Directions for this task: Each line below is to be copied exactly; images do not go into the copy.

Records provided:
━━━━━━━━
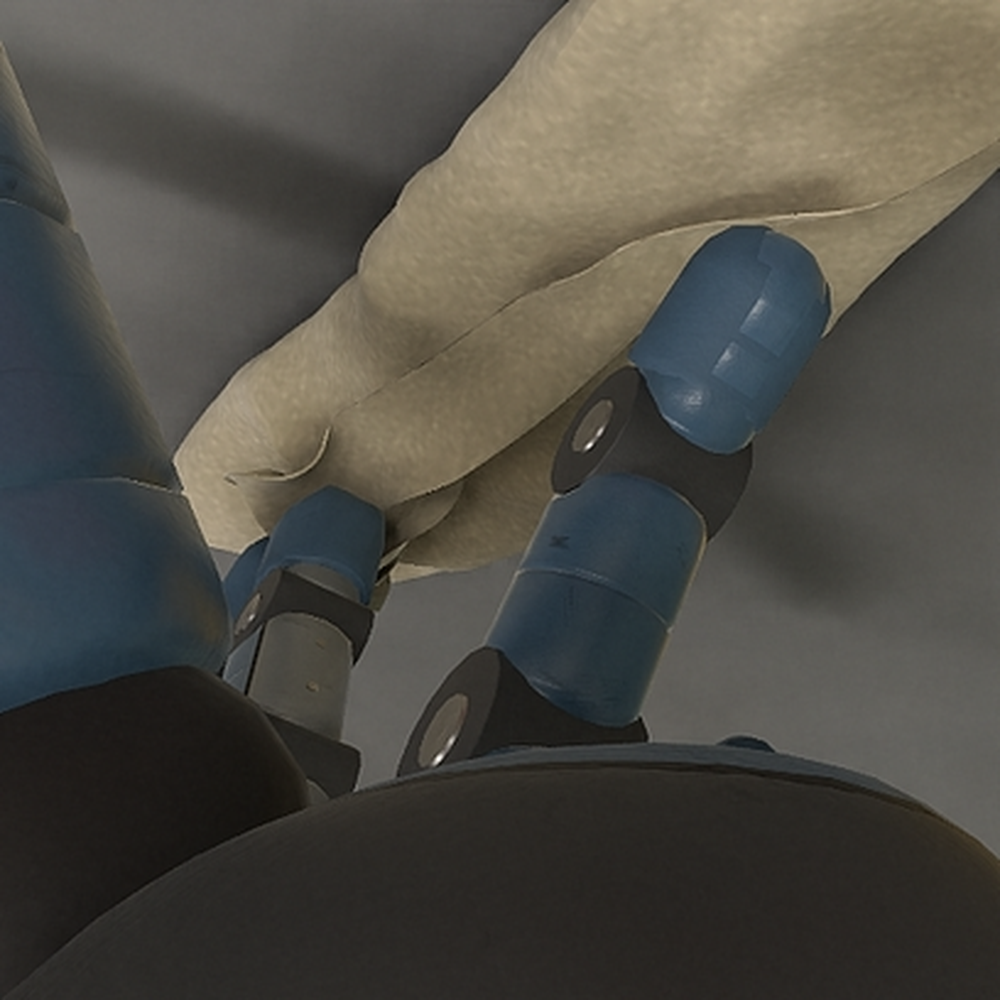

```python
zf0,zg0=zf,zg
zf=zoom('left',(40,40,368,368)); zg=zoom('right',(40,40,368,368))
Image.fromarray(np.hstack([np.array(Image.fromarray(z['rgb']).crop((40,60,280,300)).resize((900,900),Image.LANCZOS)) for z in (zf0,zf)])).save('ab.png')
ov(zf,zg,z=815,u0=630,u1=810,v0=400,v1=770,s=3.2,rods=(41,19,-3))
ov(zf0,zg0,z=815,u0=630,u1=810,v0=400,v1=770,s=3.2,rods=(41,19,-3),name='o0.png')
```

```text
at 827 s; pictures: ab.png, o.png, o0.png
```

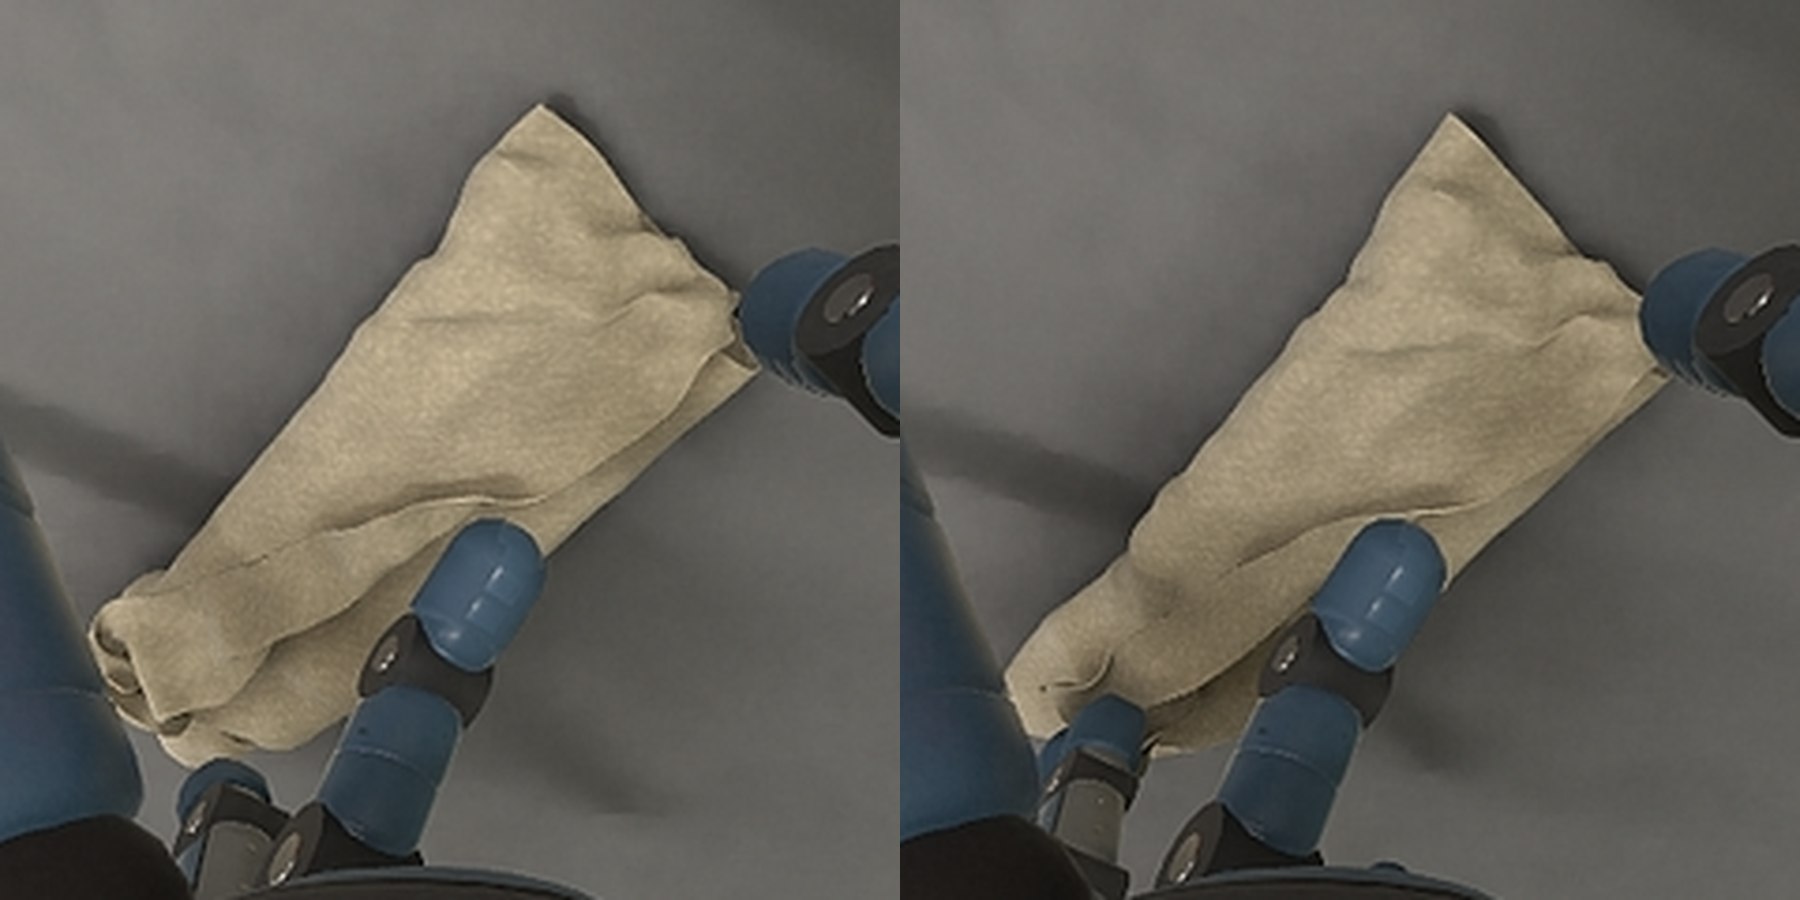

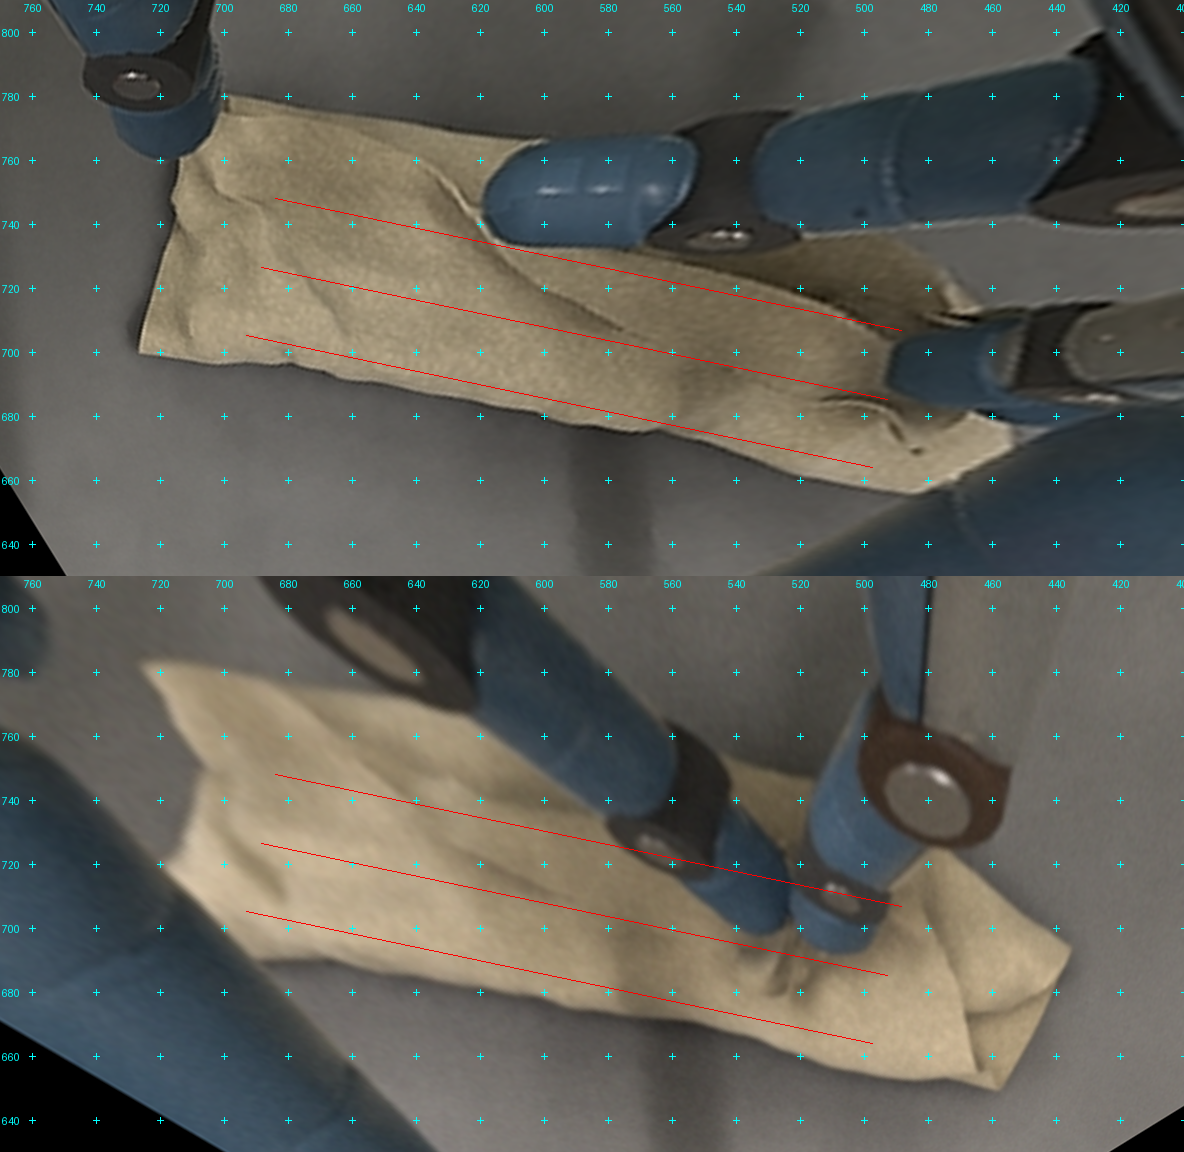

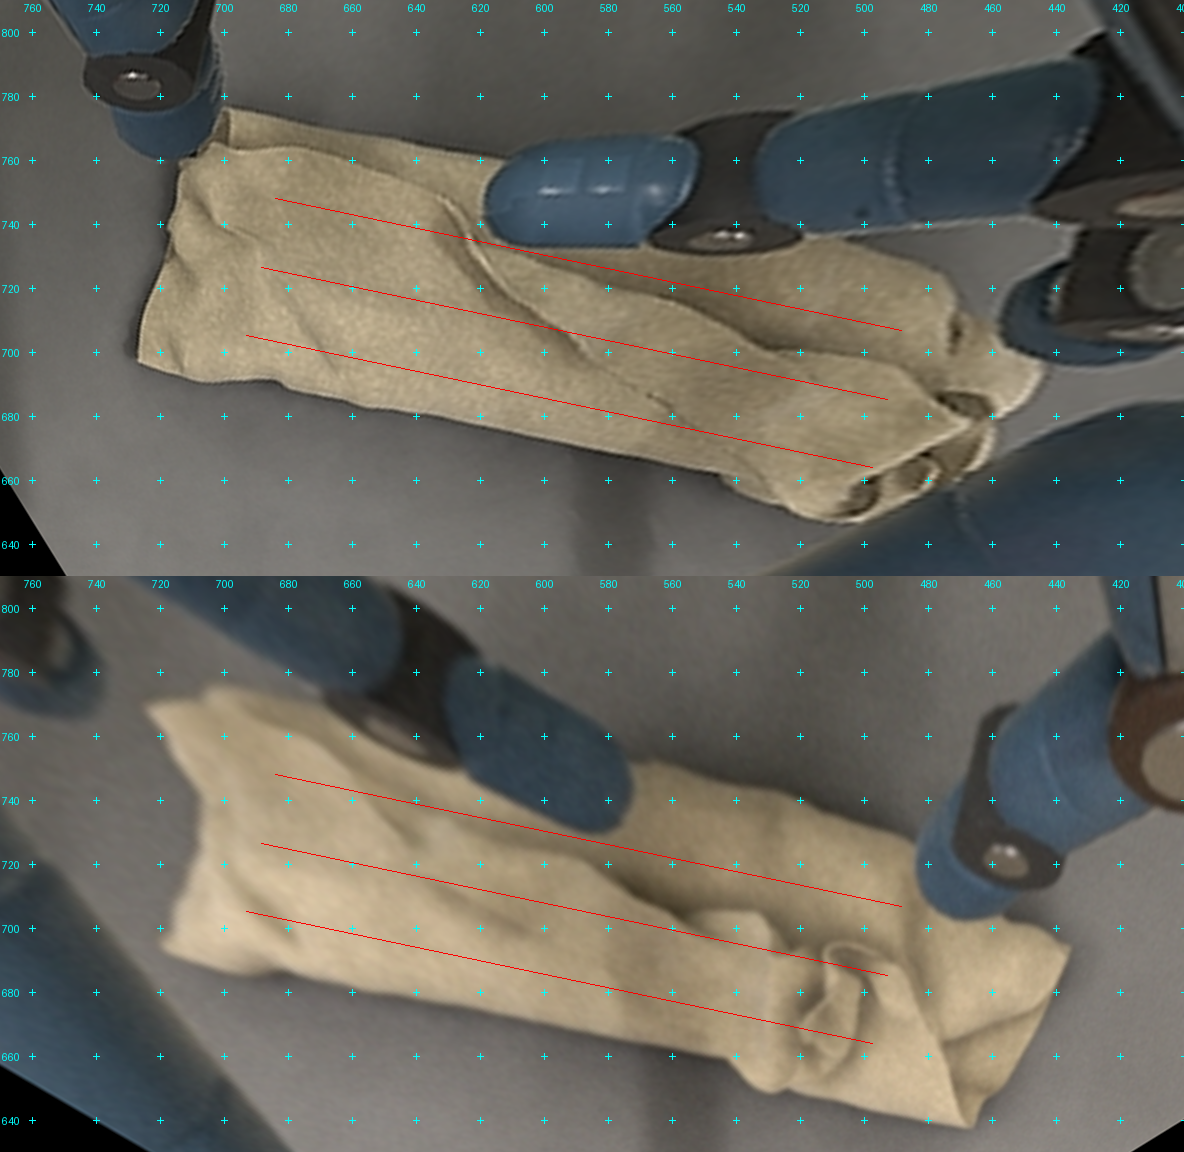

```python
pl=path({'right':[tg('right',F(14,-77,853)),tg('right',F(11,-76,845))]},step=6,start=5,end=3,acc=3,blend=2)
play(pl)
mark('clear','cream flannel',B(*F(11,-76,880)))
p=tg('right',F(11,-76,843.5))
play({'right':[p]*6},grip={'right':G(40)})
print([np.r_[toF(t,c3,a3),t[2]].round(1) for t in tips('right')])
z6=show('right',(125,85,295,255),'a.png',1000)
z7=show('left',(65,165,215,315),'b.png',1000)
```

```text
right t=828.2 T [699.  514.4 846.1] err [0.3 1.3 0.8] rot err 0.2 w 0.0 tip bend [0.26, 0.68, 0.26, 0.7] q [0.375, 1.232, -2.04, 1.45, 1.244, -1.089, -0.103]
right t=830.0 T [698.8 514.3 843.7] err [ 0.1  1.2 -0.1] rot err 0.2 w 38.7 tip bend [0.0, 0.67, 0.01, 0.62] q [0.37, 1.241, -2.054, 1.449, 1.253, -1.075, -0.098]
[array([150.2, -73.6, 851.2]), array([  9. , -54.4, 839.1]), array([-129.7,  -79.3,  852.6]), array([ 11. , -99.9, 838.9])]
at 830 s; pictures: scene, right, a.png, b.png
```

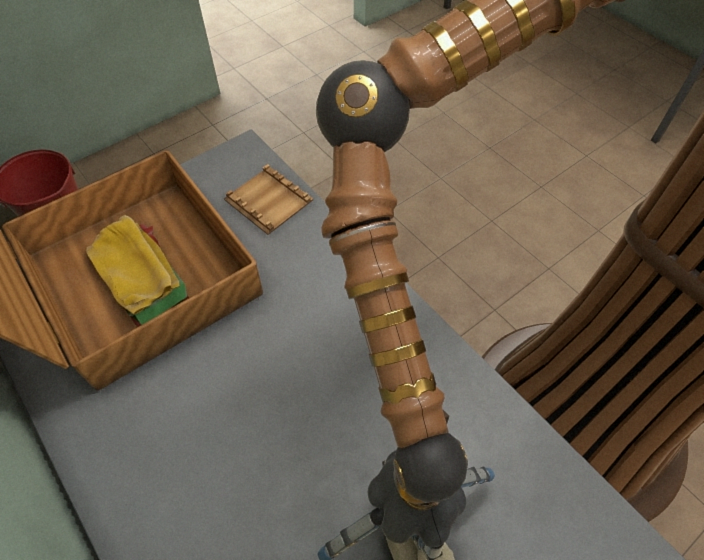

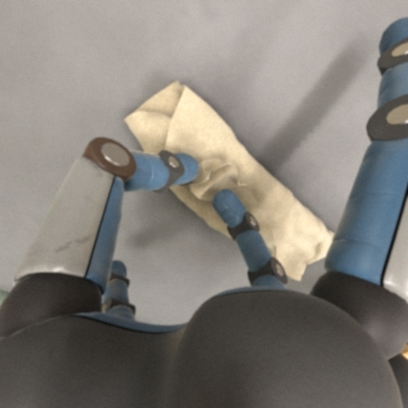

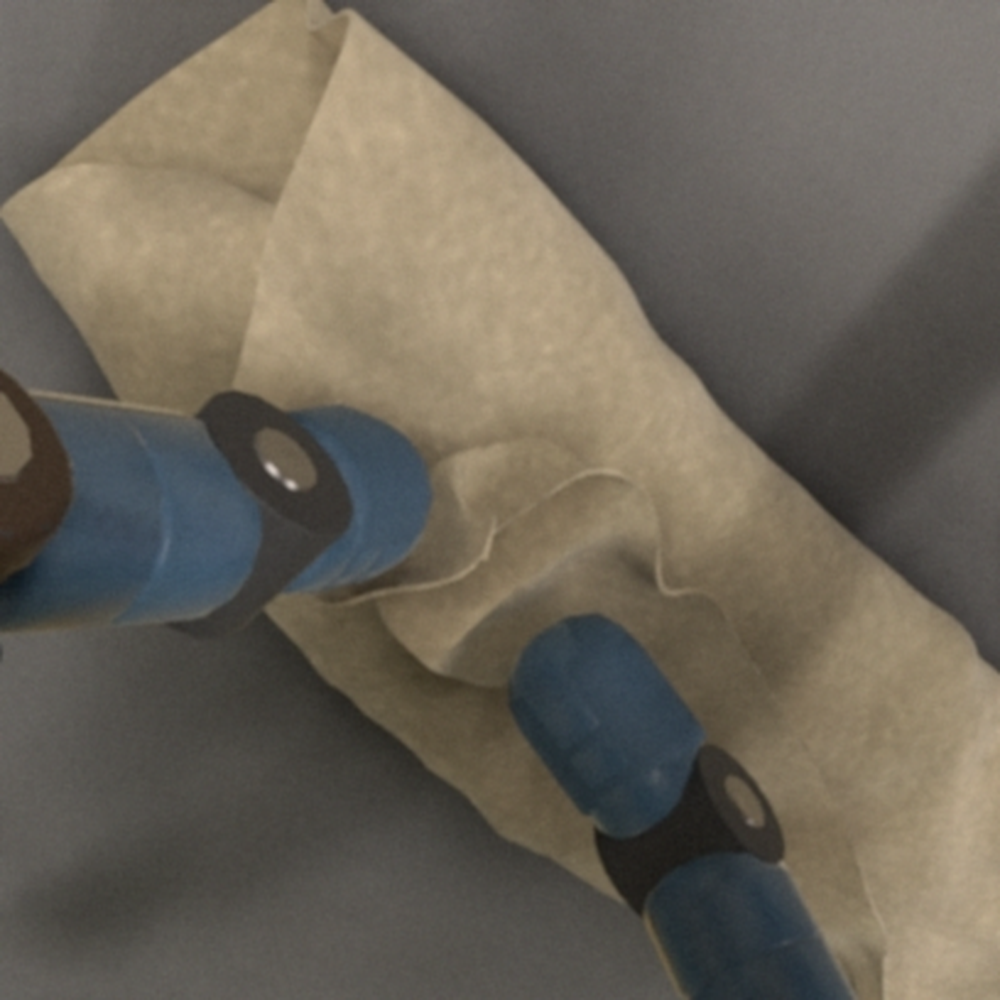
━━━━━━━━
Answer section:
```python
zf0,zg0=zf,zg
zf=zoom('left',(40,40,368,368)); zg=zoom('right',(40,40,368,368))
Image.fromarray(np.hstack([np.array(Image.fromarray(z['rgb']).crop((40,60,280,300)).resize((900,900),Image.LANCZOS)) for z in (zf0,zf)])).save('ab.png')
ov(zf,zg,z=815,u0=630,u1=810,v0=400,v1=770,s=3.2,rods=(41,19,-3))
ov(zf0,zg0,z=815,u0=630,u1=810,v0=400,v1=770,s=3.2,rods=(41,19,-3),name='o0.png')
```

```text
at 827 s; pictures: ab.png, o.png, o0.png
```




```python
pl=path({'right':[tg('right',F(14,-77,853)),tg('right',F(11,-76,845))]},step=6,start=5,end=3,acc=3,blend=2)
play(pl)
mark('clear','cream flannel',B(*F(11,-76,880)))
p=tg('right',F(11,-76,843.5))
play({'right':[p]*6},grip={'right':G(40)})
print([np.r_[toF(t,c3,a3),t[2]].round(1) for t in tips('right')])
z6=show('right',(125,85,295,255),'a.png',1000)
z7=show('left',(65,165,215,315),'b.png',1000)
```

```text
right t=828.2 T [699.  514.4 846.1] err [0.3 1.3 0.8] rot err 0.2 w 0.0 tip bend [0.26, 0.68, 0.26, 0.7] q [0.375, 1.232, -2.04, 1.45, 1.244, -1.089, -0.103]
right t=830.0 T [698.8 514.3 843.7] err [ 0.1  1.2 -0.1] rot err 0.2 w 38.7 tip bend [0.0, 0.67, 0.01, 0.62] q [0.37, 1.241, -2.054, 1.449, 1.253, -1.075, -0.098]
[array([150.2, -73.6, 851.2]), array([  9. , -54.4, 839.1]), array([-129.7,  -79.3,  852.6]), array([ 11. , -99.9, 838.9])]
at 830 s; pictures: scene, right, a.png, b.png
```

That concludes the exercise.